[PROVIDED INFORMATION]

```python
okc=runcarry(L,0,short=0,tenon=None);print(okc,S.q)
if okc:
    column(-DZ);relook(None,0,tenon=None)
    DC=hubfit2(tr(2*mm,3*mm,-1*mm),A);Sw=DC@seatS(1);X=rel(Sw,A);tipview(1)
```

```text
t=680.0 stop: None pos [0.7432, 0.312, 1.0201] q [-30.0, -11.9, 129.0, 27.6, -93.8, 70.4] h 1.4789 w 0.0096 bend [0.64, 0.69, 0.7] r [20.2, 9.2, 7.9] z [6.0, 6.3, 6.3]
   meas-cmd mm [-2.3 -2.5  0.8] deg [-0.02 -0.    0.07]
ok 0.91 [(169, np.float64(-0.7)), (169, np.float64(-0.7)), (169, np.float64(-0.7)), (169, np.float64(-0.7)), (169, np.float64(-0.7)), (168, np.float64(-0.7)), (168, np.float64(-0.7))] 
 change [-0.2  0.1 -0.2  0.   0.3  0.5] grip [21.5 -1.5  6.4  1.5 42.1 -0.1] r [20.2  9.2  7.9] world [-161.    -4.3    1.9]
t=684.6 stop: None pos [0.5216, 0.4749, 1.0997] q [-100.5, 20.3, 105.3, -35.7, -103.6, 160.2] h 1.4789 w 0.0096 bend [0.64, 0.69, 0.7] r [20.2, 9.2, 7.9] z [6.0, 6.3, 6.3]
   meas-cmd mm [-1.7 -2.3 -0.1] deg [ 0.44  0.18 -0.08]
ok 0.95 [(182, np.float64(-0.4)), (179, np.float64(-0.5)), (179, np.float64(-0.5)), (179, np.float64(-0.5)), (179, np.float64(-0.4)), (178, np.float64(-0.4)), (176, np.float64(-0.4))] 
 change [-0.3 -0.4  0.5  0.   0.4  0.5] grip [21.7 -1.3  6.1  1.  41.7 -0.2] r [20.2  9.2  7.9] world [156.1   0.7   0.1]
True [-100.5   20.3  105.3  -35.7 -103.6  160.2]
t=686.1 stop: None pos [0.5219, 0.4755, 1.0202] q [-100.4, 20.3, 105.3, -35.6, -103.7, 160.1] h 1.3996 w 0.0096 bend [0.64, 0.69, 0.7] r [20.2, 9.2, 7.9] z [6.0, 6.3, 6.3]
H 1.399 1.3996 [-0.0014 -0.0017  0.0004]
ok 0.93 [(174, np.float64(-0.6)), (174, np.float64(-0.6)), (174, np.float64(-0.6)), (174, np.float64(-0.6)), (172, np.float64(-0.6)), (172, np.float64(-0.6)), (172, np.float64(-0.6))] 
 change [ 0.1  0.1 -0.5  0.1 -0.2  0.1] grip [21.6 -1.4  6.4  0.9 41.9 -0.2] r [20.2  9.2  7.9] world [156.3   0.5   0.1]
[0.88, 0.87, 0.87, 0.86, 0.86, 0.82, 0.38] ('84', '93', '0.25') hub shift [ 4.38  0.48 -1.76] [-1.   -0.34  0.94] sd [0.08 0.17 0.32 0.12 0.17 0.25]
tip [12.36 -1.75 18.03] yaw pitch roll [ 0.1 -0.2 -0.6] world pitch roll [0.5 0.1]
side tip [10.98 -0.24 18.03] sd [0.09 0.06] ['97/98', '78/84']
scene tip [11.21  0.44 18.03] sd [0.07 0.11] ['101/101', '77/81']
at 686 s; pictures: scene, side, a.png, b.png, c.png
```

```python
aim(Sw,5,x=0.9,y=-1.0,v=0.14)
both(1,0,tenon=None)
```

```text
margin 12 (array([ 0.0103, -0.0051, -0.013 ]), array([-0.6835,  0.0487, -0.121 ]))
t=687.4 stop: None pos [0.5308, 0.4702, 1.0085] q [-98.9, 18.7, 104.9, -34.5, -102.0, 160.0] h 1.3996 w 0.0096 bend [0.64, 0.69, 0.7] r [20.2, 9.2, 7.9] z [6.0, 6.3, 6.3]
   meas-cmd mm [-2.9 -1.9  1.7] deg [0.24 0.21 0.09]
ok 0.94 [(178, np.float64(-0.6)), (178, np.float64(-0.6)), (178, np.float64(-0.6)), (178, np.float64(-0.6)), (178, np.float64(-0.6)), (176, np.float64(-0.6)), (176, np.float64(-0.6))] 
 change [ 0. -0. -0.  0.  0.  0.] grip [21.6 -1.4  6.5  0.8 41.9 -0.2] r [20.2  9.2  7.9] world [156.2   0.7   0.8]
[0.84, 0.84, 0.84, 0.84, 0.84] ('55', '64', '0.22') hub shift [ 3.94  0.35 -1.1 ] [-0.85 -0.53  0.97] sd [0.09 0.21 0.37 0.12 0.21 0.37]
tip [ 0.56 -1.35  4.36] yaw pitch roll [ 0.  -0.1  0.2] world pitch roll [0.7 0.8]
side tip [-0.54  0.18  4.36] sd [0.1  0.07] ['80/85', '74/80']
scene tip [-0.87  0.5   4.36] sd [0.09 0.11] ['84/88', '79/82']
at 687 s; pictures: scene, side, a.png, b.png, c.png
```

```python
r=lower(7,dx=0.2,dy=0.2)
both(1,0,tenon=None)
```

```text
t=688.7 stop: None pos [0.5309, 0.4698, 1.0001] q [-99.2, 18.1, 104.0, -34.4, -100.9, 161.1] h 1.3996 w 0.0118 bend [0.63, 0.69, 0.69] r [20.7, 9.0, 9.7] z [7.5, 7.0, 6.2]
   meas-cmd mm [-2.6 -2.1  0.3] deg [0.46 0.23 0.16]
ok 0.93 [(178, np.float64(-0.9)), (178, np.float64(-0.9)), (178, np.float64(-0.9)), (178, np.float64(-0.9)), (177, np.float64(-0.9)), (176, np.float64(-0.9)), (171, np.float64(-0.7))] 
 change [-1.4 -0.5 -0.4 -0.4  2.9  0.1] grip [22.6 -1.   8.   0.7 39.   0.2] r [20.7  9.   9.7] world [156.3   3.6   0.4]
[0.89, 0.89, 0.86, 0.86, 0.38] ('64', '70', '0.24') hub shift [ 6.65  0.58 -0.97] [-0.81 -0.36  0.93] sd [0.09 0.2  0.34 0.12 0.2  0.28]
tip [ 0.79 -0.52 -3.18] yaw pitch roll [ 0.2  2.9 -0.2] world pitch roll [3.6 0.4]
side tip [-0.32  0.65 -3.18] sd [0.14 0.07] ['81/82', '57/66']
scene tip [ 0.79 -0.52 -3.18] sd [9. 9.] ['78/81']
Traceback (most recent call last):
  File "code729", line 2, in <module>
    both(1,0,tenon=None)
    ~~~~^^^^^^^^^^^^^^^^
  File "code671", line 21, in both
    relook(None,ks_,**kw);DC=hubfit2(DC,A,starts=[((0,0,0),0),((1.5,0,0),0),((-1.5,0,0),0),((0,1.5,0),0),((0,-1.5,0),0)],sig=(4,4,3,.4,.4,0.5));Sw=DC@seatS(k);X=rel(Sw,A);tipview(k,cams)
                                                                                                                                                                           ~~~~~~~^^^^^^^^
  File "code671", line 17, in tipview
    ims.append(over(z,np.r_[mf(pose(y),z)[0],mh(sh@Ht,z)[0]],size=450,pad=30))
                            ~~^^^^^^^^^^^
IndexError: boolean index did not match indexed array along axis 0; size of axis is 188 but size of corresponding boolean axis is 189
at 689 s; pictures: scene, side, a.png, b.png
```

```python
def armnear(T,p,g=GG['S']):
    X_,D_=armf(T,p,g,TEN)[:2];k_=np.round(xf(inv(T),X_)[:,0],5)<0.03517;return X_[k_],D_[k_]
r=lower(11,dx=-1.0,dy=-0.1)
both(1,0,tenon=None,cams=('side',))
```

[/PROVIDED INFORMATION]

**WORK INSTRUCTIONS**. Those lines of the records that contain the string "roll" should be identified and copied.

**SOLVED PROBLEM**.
tip [12.36 -1.75 18.03] yaw pitch roll [ 0.1 -0.2 -0.6] world pitch roll [0.5 0.1]
tip [ 0.56 -1.35  4.36] yaw pitch roll [ 0.  -0.1  0.2] world pitch roll [0.7 0.8]
tip [ 0.79 -0.52 -3.18] yaw pitch roll [ 0.2  2.9 -0.2] world pitch roll [3.6 0.4]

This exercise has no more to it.